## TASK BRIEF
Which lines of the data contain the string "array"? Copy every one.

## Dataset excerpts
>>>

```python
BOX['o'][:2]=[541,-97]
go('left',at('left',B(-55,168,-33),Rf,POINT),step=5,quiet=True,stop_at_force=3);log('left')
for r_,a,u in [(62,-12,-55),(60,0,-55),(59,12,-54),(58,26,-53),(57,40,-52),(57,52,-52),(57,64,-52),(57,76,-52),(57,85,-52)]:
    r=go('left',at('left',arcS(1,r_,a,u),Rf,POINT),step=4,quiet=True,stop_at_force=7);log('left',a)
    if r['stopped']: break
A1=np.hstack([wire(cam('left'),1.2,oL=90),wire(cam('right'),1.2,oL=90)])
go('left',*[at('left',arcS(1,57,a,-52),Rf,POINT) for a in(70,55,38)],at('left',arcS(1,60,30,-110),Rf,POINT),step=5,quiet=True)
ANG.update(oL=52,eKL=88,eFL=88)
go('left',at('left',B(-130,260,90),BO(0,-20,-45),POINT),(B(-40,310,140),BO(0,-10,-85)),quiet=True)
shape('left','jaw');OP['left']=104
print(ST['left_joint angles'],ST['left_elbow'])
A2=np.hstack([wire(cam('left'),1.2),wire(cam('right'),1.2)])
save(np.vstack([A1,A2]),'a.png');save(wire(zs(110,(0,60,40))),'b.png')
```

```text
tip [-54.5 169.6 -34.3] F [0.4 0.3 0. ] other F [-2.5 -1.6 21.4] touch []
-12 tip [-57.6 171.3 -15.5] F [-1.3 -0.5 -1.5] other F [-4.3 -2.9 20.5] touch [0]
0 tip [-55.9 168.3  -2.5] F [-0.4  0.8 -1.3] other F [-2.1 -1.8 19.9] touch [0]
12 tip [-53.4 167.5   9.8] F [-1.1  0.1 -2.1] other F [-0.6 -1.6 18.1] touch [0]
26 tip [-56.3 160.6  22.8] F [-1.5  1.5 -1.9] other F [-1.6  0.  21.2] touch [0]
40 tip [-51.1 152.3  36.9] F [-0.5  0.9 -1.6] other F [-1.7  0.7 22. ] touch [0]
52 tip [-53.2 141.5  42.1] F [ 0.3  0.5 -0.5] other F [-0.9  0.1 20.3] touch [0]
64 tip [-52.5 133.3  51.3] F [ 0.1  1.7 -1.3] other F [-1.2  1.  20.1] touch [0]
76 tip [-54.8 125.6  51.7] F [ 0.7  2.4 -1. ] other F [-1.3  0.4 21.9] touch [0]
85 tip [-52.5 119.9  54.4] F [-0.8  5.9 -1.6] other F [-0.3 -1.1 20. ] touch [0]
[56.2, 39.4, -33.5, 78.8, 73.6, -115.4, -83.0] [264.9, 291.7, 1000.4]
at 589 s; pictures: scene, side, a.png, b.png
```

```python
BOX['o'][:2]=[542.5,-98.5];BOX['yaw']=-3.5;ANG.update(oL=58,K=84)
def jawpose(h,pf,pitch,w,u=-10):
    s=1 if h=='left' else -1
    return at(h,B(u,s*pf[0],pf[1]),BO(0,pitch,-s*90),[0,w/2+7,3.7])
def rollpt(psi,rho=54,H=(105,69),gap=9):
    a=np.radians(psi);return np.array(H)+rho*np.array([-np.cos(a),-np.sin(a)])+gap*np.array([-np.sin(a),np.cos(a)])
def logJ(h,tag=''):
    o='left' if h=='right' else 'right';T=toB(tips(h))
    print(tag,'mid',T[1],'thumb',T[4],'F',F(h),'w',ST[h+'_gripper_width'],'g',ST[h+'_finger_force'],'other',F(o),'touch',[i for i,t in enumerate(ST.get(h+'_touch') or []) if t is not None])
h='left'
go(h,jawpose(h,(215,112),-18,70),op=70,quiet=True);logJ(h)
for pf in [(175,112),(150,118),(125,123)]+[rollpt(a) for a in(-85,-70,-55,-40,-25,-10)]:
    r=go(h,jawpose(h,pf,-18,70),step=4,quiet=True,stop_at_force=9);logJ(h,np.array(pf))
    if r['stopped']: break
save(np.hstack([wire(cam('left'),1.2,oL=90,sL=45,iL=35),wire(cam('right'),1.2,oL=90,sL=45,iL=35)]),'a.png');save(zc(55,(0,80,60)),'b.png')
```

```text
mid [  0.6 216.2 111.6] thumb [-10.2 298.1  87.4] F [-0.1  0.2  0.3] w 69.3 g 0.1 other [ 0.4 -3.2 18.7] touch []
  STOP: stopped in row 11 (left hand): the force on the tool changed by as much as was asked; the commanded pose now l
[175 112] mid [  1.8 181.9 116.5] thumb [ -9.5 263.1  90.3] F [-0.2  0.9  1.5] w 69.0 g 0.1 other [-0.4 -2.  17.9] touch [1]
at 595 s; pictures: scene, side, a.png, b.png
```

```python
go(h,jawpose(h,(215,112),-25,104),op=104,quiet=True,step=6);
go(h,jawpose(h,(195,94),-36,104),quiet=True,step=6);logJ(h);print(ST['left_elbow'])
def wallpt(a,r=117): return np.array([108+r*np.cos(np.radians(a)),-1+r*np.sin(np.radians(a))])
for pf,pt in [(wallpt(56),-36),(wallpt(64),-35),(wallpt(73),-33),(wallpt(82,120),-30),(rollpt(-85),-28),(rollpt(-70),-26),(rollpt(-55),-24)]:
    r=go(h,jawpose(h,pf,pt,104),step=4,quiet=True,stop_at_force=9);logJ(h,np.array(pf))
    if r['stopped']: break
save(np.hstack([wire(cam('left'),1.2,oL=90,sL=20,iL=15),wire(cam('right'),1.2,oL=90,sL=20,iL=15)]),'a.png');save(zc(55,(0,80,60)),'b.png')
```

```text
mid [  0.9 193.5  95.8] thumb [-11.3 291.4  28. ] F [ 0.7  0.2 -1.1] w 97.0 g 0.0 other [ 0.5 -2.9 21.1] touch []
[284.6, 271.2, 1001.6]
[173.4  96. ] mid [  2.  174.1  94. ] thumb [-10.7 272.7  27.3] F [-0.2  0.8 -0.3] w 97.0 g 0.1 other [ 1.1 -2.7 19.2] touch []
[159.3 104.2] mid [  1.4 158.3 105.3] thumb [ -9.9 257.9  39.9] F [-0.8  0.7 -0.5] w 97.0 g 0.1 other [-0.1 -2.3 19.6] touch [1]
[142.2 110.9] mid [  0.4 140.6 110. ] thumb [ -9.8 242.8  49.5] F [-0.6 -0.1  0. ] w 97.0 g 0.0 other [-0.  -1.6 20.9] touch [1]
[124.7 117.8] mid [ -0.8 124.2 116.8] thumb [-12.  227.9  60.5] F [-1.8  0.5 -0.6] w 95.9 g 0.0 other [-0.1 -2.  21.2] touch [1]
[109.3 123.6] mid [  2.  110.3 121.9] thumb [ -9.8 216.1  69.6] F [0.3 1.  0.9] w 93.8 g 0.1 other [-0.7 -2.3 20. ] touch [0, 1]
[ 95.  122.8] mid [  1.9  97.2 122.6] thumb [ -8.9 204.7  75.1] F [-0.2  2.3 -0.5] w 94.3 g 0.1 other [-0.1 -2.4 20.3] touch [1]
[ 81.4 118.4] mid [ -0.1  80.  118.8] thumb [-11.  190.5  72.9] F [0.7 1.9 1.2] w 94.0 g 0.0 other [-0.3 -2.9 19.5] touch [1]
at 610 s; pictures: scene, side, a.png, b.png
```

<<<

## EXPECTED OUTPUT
    a=np.radians(psi);return np.array(H)+rho*np.array([-np.cos(a),-np.sin(a)])+gap*np.array([-np.sin(a),np.cos(a)])
    r=go(h,jawpose(h,pf,-18,70),step=4,quiet=True,stop_at_force=9);logJ(h,np.array(pf))
def wallpt(a,r=117): return np.array([108+r*np.cos(np.radians(a)),-1+r*np.sin(np.radians(a))])
    r=go(h,jawpose(h,pf,pt,104),step=4,quiet=True,stop_at_force=9);logJ(h,np.array(pf))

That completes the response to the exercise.